Einar and Muriel had two children: Gregory, born in 1947, and Thomas, born in 1950. Muriel died in 1952. According to the Whatcom Assessor report for the West Parcel of the Point, Einar sold the property at Lake Samish in 1951.


Platting of Shallow Shores Road

The next clues about the Point's history come from a 1934 map of Crescent Township (the original name for the Whatcom County voting precinct surrounding Lake Samish; see page 21 of the Harris Journal for a brief explanation of the origins of the name).

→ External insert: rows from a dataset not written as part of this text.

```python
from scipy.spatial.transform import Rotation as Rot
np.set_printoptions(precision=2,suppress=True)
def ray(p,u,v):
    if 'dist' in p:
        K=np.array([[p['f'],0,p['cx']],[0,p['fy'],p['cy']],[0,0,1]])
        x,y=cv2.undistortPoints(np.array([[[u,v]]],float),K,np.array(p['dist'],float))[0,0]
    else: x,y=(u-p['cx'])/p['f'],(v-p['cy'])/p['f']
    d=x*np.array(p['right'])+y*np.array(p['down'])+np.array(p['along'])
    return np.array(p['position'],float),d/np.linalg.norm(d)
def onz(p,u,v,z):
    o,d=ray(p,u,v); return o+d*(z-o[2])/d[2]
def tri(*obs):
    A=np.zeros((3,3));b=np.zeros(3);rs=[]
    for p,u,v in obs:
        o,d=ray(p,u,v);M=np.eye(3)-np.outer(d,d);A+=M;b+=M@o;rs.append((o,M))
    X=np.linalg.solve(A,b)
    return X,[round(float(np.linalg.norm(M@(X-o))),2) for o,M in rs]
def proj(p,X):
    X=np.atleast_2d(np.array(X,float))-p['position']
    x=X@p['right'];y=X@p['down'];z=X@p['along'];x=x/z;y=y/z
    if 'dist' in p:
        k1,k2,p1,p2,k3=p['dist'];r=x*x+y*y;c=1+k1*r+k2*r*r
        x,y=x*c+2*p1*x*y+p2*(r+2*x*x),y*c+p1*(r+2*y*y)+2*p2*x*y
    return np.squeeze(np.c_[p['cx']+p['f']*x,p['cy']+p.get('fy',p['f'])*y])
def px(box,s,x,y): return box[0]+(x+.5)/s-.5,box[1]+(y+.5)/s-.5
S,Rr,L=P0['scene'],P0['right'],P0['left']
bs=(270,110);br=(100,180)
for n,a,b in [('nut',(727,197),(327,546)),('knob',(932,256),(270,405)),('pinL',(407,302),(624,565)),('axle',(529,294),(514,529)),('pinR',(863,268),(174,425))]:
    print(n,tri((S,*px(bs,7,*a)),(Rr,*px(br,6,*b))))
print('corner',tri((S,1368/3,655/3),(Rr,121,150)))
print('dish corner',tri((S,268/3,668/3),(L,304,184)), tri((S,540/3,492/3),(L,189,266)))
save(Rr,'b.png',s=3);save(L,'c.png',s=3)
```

A closeup of the map shows an E. Erickson as the owner of the West Parcel, and that the East Parcel is now platted along a road named Shallow Shores.

Source: Historic MapWorks

We don't yet know when or by whom Shallow Shores Road was platted, but it was sometime between 1916 and 1929. In an oral history about the Lake Samish community of 1929, a local resident named Davis said: "No one lived between Zugelders + Shallow Shores Road,  On Shallow Shores Road -- going north again from Nulle Road, the first house was Bill Sarland’s. He had the place where Morris is now. The present house was not there then. It was built about 1934 or 35, I think, could have been built in 36. I’m not real sure when any other permanent residents moved on to Shallow Shores, but I know that in 31 the McCullough’s were there + Roy Powells, also Al Forslof + another couple I don’t know."

We should be able to obtain road and original platting records that indicate when and by whom Shallow Shores Road was created.